Here's what you do. . .
  1. Pick up the nearest book (of at least 123 pages).
  2. Open the book to page 123.
  3. Find the fifth sentence.
  4. Post the next three sentences.
  5. Tag five people & post a comment here once you post it to your blog, so I can come see.
Then, I (and hundreds of others) will come see what you're reading. Like Angie, I'm picking people that I think are avid readers ... wait, I don't know five people that blog AND read.

I'll tag somebody later, I guess.

But in the mean time, I'll do another page 123...
"They wrote on both sides of the sheet in columns, following the folds," he observed, noting how the finished product was then enclosed between elegantly decorated boards, sometimes binding them in the cured skin of jaguars. Landa's physical description of the codices corresponds with images that were painted on Maya vases. For modern-day scholars, of far greater significance was Landa's character-by-character description of the alphabet, which had been dictated to him by a native who had working knowledge of the language, along with drawings of their appearance.

That was from Nicholas A. Basbanes' A Splendor of Letters (The Permanence of Books in an Impermanent World)

Finally, one from Marjorie Rowling's Life in Medieval Times...
     Odo not only laid the foundations of Cluny's future greatness but was called upon by rulers and the Pope to reform other monasteries in France, Italy and in Rome itself. This was not an easy task, for monks disliked interference by abbots from other abbeys. At Fleury in France the monks forcibly resisted Odo's entry.

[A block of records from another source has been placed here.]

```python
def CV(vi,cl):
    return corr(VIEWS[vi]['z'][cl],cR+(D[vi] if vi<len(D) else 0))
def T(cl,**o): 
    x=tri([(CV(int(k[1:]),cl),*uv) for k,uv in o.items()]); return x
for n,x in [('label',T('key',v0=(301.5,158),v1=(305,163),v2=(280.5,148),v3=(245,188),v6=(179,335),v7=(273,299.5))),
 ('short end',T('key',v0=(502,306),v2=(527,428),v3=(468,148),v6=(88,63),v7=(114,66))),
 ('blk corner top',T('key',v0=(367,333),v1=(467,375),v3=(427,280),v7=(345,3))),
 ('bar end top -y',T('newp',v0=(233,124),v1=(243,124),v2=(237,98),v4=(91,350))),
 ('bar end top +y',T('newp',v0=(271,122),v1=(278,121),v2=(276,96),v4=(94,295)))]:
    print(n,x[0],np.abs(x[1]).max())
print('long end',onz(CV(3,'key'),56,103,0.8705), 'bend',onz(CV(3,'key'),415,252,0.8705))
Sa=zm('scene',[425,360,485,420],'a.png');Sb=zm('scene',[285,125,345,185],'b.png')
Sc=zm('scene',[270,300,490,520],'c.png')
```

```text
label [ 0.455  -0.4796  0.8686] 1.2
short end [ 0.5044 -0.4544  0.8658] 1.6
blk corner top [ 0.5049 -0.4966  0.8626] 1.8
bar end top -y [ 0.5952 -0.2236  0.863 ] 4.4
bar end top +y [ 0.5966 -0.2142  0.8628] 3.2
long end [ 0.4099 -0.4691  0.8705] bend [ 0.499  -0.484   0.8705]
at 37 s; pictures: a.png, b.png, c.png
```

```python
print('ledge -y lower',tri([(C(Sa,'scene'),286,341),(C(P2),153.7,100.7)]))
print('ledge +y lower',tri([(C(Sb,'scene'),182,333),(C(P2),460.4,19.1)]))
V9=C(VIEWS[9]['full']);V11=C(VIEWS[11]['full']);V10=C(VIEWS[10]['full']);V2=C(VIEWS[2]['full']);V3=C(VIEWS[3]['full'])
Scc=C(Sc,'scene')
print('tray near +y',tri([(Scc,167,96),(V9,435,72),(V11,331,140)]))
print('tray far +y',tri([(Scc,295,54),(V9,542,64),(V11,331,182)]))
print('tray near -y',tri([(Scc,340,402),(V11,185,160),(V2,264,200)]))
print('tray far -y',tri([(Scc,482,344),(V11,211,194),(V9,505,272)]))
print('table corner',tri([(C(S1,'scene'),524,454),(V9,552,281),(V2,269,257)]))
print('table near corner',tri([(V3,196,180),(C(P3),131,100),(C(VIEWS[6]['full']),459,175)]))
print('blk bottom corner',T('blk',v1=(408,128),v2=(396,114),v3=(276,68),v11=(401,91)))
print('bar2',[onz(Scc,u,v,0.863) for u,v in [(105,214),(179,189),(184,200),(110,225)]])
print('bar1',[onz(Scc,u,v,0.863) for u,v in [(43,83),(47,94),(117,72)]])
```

Saturday, February 09, 2008

Films for boys and their dads

Last night, while Angie was watching NASCAR stuff on TV and working on the computer, I watched a wonderful Alfred Hitchcock film with Edison.

The 39 Steps is a delightful mystery / romantic comedy. It, I think, is my favorite movie of all time. There are others that are good (Monty Python and the Holy Grail, The Blues Brothers, The Mission, Raising Arizona, etc), but I do enjoy this one very much.

We watched a public domain copy of it. The sound was a bit uneven and the print a bit faded here and there. A friend of mine is borrowing my Criterion Collection copy.

I won't try to review the movie or even give a plot synopsis. More info can be found at this DVD review, or at the IMDB entry.

Edison liked it. It must be good.

I'd recommend to go and rent or buy a copy, settle back for a time and enjoy.

p.s. - the title of this post doesn't quite make sense, in that it implies that there is more than one film that I'd recommend for "boys and their dads." Let's call this a start to a (very) short series of posts.